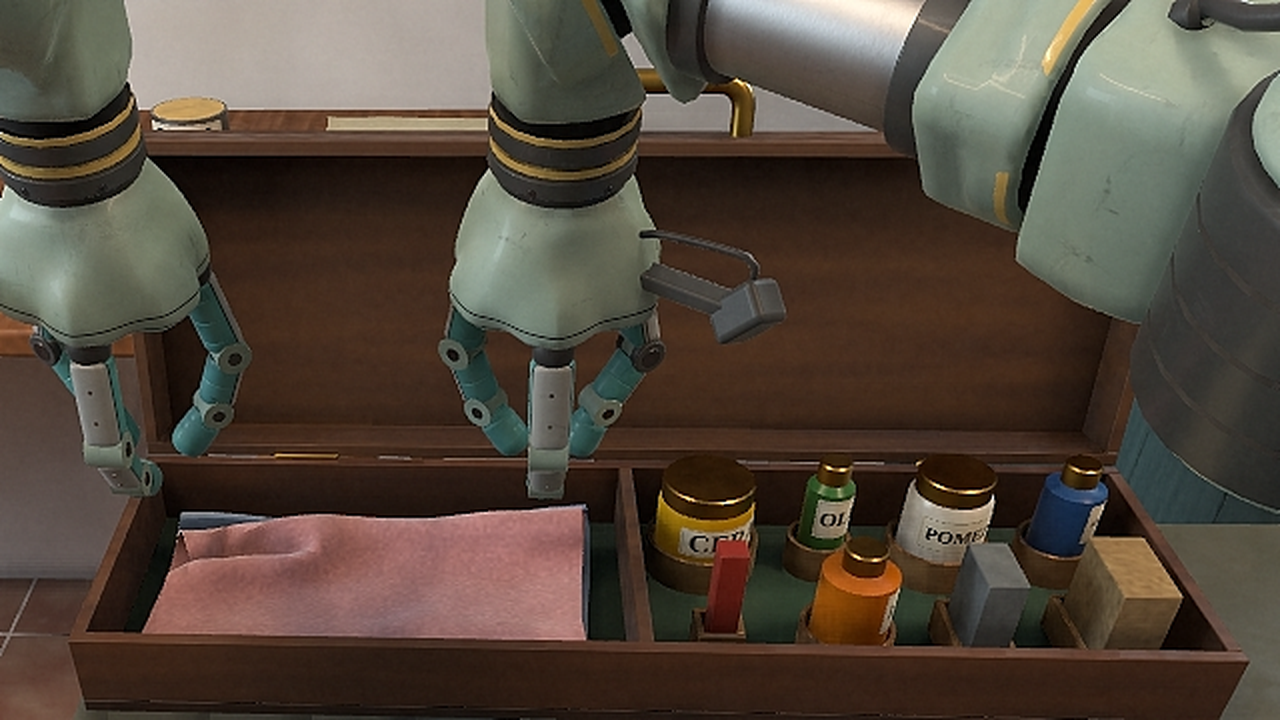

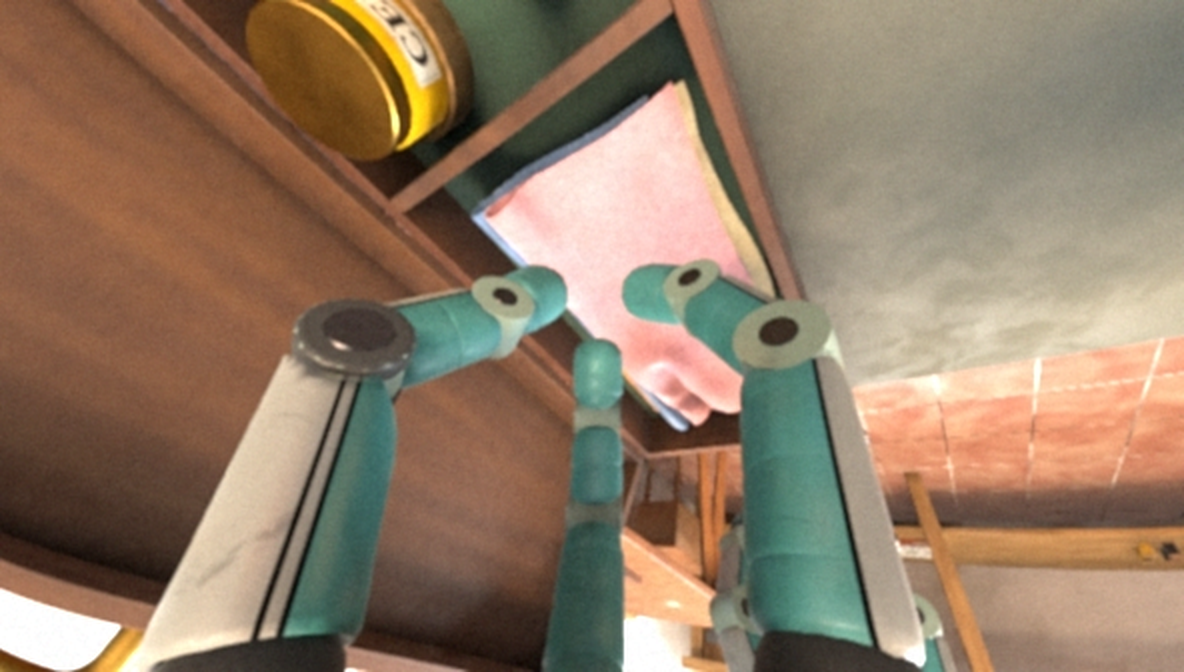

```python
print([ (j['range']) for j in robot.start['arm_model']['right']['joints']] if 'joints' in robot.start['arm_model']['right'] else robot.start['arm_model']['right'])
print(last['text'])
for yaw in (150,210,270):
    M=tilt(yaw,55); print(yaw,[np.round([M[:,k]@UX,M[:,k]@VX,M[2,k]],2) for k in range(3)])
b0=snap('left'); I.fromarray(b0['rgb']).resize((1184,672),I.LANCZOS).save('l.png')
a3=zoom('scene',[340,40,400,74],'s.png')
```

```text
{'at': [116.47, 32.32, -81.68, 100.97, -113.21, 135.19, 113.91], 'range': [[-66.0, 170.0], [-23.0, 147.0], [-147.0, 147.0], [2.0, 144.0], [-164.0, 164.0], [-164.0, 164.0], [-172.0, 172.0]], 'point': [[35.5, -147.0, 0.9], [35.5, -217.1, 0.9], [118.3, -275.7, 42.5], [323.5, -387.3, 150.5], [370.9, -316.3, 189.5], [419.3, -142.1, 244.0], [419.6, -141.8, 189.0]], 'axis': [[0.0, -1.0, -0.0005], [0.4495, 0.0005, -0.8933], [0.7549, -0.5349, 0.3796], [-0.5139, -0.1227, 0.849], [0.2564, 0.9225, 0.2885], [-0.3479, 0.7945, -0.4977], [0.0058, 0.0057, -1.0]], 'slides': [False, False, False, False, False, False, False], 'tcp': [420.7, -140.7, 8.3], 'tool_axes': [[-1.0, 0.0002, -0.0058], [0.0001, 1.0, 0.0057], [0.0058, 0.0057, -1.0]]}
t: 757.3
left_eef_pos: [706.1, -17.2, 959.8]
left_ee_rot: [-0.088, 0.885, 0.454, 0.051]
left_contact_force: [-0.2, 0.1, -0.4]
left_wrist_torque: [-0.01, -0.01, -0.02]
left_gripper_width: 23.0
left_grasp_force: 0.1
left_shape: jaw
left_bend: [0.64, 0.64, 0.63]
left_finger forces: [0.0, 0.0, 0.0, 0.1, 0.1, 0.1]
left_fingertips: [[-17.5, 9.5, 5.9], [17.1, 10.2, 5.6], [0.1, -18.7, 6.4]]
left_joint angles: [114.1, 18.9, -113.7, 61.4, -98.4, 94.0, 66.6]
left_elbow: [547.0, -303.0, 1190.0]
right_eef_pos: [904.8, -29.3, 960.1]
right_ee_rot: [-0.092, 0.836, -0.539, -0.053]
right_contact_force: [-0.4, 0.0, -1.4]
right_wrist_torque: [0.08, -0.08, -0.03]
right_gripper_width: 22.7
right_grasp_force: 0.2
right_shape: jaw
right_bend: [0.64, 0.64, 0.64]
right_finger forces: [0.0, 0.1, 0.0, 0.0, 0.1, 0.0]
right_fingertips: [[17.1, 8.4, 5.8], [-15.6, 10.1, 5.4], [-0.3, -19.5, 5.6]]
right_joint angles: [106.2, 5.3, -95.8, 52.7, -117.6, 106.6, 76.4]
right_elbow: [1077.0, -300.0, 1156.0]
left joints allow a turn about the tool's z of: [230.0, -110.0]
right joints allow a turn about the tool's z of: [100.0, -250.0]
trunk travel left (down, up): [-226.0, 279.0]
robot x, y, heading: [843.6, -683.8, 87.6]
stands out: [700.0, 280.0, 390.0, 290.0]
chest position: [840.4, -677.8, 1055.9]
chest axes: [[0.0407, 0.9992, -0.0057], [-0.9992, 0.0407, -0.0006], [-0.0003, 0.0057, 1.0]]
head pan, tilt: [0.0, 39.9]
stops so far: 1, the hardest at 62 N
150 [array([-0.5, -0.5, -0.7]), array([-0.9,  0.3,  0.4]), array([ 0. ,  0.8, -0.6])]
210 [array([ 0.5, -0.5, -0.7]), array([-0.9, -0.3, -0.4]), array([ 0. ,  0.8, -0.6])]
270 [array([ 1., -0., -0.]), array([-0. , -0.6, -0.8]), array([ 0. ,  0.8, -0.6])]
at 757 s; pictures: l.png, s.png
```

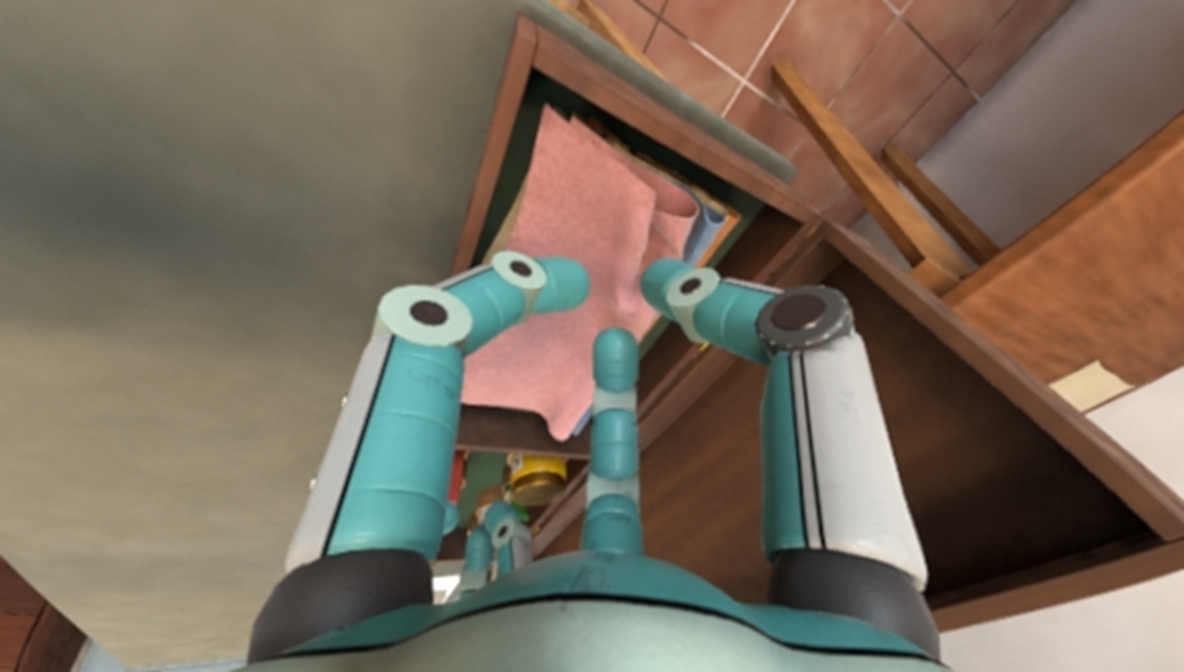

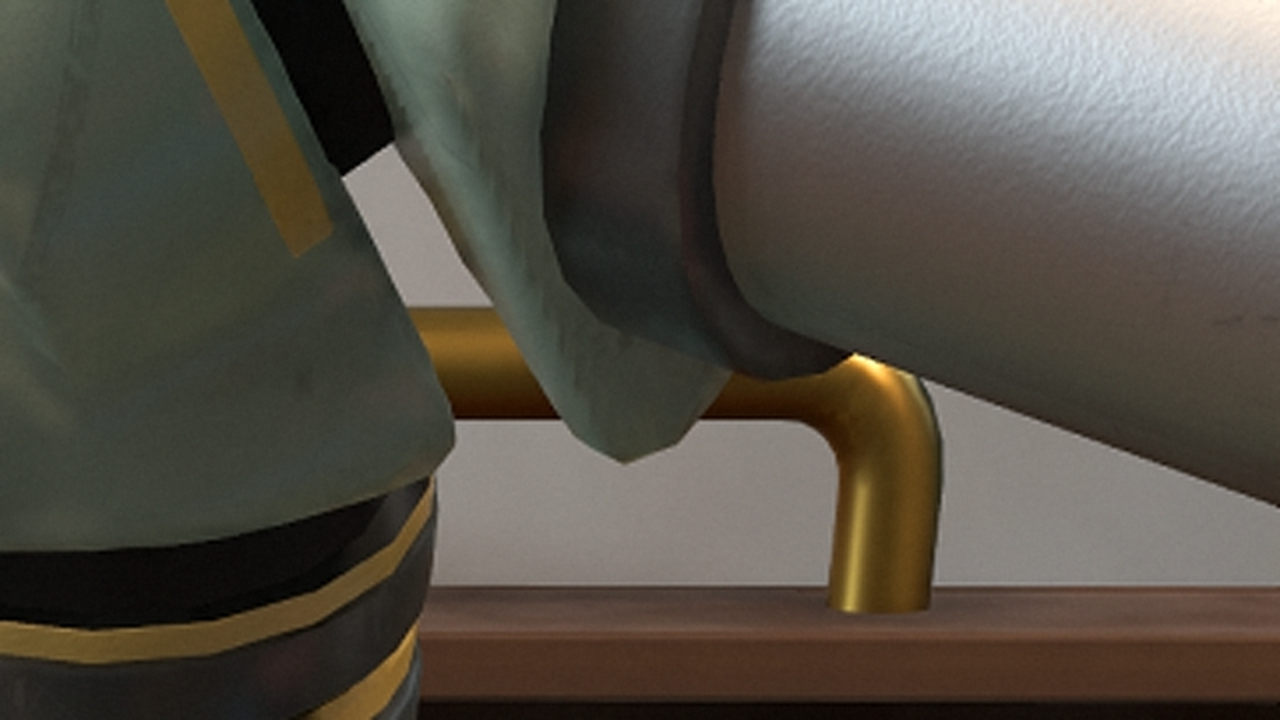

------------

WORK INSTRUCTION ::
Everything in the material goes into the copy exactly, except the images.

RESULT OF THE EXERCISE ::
```python
print([ (j['range']) for j in robot.start['arm_model']['right']['joints']] if 'joints' in robot.start['arm_model']['right'] else robot.start['arm_model']['right'])
print(last['text'])
for yaw in (150,210,270):
    M=tilt(yaw,55); print(yaw,[np.round([M[:,k]@UX,M[:,k]@VX,M[2,k]],2) for k in range(3)])
b0=snap('left'); I.fromarray(b0['rgb']).resize((1184,672),I.LANCZOS).save('l.png')
a3=zoom('scene',[340,40,400,74],'s.png')
```

```text
{'at': [116.47, 32.32, -81.68, 100.97, -113.21, 135.19, 113.91], 'range': [[-66.0, 170.0], [-23.0, 147.0], [-147.0, 147.0], [2.0, 144.0], [-164.0, 164.0], [-164.0, 164.0], [-172.0, 172.0]], 'point': [[35.5, -147.0, 0.9], [35.5, -217.1, 0.9], [118.3, -275.7, 42.5], [323.5, -387.3, 150.5], [370.9, -316.3, 189.5], [419.3, -142.1, 244.0], [419.6, -141.8, 189.0]], 'axis': [[0.0, -1.0, -0.0005], [0.4495, 0.0005, -0.8933], [0.7549, -0.5349, 0.3796], [-0.5139, -0.1227, 0.849], [0.2564, 0.9225, 0.2885], [-0.3479, 0.7945, -0.4977], [0.0058, 0.0057, -1.0]], 'slides': [False, False, False, False, False, False, False], 'tcp': [420.7, -140.7, 8.3], 'tool_axes': [[-1.0, 0.0002, -0.0058], [0.0001, 1.0, 0.0057], [0.0058, 0.0057, -1.0]]}
t: 757.3
left_eef_pos: [706.1, -17.2, 959.8]
left_ee_rot: [-0.088, 0.885, 0.454, 0.051]
left_contact_force: [-0.2, 0.1, -0.4]
left_wrist_torque: [-0.01, -0.01, -0.02]
left_gripper_width: 23.0
left_grasp_force: 0.1
left_shape: jaw
left_bend: [0.64, 0.64, 0.63]
left_finger forces: [0.0, 0.0, 0.0, 0.1, 0.1, 0.1]
left_fingertips: [[-17.5, 9.5, 5.9], [17.1, 10.2, 5.6], [0.1, -18.7, 6.4]]
left_joint angles: [114.1, 18.9, -113.7, 61.4, -98.4, 94.0, 66.6]
left_elbow: [547.0, -303.0, 1190.0]
right_eef_pos: [904.8, -29.3, 960.1]
right_ee_rot: [-0.092, 0.836, -0.539, -0.053]
right_contact_force: [-0.4, 0.0, -1.4]
right_wrist_torque: [0.08, -0.08, -0.03]
right_gripper_width: 22.7
right_grasp_force: 0.2
right_shape: jaw
right_bend: [0.64, 0.64, 0.64]
right_finger forces: [0.0, 0.1, 0.0, 0.0, 0.1, 0.0]
right_fingertips: [[17.1, 8.4, 5.8], [-15.6, 10.1, 5.4], [-0.3, -19.5, 5.6]]
right_joint angles: [106.2, 5.3, -95.8, 52.7, -117.6, 106.6, 76.4]
right_elbow: [1077.0, -300.0, 1156.0]
left joints allow a turn about the tool's z of: [230.0, -110.0]
right joints allow a turn about the tool's z of: [100.0, -250.0]
trunk travel left (down, up): [-226.0, 279.0]
robot x, y, heading: [843.6, -683.8, 87.6]
stands out: [700.0, 280.0, 390.0, 290.0]
chest position: [840.4, -677.8, 1055.9]
chest axes: [[0.0407, 0.9992, -0.0057], [-0.9992, 0.0407, -0.0006], [-0.0003, 0.0057, 1.0]]
head pan, tilt: [0.0, 39.9]
stops so far: 1, the hardest at 62 N
150 [array([-0.5, -0.5, -0.7]), array([-0.9,  0.3,  0.4]), array([ 0. ,  0.8, -0.6])]
210 [array([ 0.5, -0.5, -0.7]), array([-0.9, -0.3, -0.4]), array([ 0. ,  0.8, -0.6])]
270 [array([ 1., -0., -0.]), array([-0. , -0.6, -0.8]), array([ 0. ,  0.8, -0.6])]
at 757 s; pictures: l.png, s.png
```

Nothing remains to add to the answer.